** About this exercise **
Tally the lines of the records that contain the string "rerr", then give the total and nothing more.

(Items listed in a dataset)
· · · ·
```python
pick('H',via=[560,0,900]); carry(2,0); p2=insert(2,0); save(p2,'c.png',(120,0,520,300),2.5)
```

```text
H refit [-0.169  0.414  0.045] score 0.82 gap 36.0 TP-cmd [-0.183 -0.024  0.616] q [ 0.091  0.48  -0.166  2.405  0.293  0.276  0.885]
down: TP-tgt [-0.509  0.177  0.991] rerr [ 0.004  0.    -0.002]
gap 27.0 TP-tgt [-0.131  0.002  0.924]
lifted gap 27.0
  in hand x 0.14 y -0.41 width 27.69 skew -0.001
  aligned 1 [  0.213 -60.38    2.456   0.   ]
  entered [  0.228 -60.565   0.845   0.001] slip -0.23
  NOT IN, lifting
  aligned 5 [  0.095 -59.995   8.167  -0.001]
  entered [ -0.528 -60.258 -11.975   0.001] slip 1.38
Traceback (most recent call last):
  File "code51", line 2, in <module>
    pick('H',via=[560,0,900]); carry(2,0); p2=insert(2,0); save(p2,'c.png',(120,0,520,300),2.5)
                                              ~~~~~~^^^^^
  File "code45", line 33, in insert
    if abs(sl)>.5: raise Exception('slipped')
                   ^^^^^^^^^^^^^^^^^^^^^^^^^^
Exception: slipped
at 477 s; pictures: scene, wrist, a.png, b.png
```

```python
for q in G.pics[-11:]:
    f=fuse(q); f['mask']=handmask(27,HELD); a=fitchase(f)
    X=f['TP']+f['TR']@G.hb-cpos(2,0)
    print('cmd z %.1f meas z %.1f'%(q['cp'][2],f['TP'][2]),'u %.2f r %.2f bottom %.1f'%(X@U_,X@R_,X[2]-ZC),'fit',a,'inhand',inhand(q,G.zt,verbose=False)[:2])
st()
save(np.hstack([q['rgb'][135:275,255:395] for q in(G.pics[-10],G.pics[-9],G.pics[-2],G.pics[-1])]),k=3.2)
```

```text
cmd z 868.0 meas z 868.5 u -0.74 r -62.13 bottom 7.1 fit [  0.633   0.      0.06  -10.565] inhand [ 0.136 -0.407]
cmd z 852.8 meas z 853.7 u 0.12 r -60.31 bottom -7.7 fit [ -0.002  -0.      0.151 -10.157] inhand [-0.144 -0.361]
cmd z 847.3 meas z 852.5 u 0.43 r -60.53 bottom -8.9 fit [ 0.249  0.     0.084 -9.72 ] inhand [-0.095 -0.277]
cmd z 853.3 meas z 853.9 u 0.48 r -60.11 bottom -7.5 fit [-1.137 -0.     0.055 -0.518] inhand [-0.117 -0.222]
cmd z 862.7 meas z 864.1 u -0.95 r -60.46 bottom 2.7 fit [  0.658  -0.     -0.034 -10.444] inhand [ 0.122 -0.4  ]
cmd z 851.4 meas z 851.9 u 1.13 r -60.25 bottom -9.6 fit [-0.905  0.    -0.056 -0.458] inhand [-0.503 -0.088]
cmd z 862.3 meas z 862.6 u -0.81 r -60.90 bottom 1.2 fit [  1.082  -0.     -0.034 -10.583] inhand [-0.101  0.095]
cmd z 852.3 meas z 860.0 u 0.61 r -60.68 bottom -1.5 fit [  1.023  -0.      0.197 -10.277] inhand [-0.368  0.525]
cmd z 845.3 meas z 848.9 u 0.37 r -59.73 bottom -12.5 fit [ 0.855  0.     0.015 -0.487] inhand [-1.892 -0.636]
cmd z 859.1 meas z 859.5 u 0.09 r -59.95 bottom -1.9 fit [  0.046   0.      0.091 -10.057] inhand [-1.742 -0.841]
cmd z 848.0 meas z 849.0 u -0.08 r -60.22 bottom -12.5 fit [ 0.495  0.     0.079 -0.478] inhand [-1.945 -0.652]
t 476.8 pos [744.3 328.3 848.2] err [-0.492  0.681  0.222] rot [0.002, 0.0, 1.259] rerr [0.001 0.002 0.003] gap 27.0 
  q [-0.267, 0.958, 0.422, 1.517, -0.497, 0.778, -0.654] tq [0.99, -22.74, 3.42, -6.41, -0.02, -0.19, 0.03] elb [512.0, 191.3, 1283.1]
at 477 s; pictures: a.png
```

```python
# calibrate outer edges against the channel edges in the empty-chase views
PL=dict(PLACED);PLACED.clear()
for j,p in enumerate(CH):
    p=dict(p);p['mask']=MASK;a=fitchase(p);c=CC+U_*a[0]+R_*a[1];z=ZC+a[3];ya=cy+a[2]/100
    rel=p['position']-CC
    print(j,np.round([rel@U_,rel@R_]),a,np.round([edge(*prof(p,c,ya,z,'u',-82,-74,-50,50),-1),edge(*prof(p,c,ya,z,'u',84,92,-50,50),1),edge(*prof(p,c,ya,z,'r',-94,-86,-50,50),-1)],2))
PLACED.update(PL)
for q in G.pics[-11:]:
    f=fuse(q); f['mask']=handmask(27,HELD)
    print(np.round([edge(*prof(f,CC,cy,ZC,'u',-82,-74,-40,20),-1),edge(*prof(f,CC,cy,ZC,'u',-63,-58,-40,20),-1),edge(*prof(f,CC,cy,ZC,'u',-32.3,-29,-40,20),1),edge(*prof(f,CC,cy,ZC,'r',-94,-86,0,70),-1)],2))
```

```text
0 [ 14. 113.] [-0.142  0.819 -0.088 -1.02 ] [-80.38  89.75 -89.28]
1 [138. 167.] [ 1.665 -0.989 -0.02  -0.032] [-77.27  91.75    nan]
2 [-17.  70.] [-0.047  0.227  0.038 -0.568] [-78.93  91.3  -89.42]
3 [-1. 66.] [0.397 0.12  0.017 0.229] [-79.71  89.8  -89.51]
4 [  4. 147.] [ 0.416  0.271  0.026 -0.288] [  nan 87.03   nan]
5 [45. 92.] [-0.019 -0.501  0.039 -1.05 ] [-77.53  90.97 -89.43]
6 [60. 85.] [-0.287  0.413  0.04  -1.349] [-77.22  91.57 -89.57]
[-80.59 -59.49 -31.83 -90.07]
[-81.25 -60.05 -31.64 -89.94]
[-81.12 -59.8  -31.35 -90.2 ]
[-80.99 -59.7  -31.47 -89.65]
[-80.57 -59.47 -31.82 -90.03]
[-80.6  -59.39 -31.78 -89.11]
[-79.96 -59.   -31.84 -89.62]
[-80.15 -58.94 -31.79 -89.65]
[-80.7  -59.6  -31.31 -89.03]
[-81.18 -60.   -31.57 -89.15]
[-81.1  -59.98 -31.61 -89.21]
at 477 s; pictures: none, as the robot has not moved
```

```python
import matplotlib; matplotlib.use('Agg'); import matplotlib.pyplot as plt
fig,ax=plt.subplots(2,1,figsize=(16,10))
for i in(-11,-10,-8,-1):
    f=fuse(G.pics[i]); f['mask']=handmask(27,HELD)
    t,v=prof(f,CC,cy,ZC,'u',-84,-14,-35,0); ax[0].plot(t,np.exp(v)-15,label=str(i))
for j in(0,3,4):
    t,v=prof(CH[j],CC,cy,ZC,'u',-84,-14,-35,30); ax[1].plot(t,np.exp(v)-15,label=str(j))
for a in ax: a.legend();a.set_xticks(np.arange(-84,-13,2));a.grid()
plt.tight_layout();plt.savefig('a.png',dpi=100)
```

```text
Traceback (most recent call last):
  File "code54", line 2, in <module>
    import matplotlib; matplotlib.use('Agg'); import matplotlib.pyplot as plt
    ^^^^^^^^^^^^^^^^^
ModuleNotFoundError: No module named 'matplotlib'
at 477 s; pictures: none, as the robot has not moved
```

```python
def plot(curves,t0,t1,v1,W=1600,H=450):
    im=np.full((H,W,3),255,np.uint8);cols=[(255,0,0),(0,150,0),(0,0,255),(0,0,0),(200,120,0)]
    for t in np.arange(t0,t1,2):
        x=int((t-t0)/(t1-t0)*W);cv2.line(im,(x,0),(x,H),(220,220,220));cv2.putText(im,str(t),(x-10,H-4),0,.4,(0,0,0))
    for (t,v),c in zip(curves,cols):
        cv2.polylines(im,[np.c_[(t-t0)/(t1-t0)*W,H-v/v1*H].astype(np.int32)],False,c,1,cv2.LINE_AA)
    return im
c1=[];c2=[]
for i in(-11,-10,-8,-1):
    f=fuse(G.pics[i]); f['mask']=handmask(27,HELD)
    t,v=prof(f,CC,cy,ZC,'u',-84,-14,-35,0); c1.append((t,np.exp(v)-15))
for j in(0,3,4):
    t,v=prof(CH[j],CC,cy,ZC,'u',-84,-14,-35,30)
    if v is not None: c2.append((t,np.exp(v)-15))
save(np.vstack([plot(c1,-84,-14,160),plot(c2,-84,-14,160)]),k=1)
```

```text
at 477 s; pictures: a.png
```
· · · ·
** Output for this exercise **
2